The late Allan Fotheringham, the Vancouver Sun columnist we all once read religiously, famously summed up Canadian politics like this: “In the Maritimes, politics is a disease; in Quebec a religion; in Ontario a business; on the Prairies a protest; and in British Columbia an entertainment.”

Dr. Foth’s assessment was shrewd enough, then and now, but nowadays the politics on the western edge of the Prairies, though still saturated with protest, is edging ever further into the entertainment zone — at least if you don’t happen to have the misfortune to live where the crazy stuff being done by Jason Kenney’s United Conservative Party has a direct impact on the quality of your life.

With Premier John Horgan’s steady hand on the tiller, even with a pandemic and the narrowest of minority government’s possible, British Columbia seems like the sanest of political jurisdictions compared to the Prairie fire next door.

When I got up yesterday morning and looked at Twitter, everyone back home was talking about how Alberta’s newly appointed justice minister, the astonishing Kaycee Madu, was telling municipalities that if they dared to defund the police, why, he’d cut their police budgets!

I mean, seriously, it’d be very hard to make stuff like this up. Naturally, defund-the-police advocates of my acquaintance were soon gleefully chanting, “Go for it, Kaycee!

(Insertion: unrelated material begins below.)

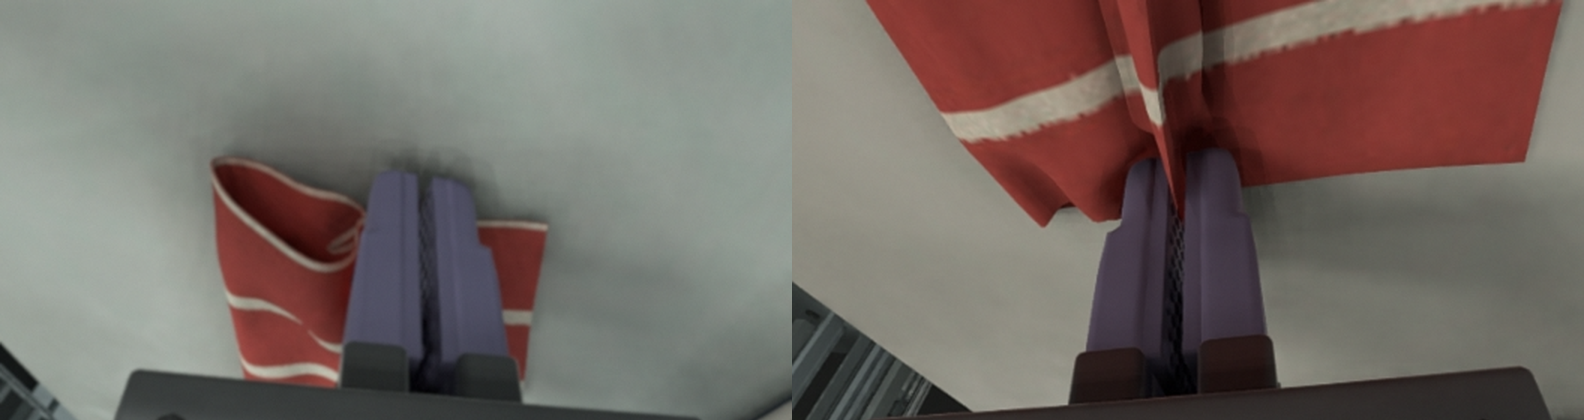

Meanwhile, all Canadian provinces — including British Columbia — are in too much of a hurry to have schools fully reopen in the face of the global pandemic, and they’re all facing the challenge of controlling the resurgent second wave of COVID-19 that’s building even before the weather turns cold and we’re trapped indoors with the windows closed.

But in Alberta, we’re proudly doing it on the cheap.

There’s no way we’ll be adopting anything like the Alberta NDP’s proposal to reduce class sizes to 15 students each for the duration. That, said Premier Kenney, apparently horrified, “would require opening 13,000 new classes, building 800 new schools, training and certifying 13,000 new teachers at an estimated cost of $4 billion.”

We’ve already given approximately that much away in tax breaks to big corporations, and we’re committed to handing another $7.5 billion just to TC Energy Corp. to keep building a pipeline through Montana that Joe Biden has promised to unplug on the minute he’s elected president.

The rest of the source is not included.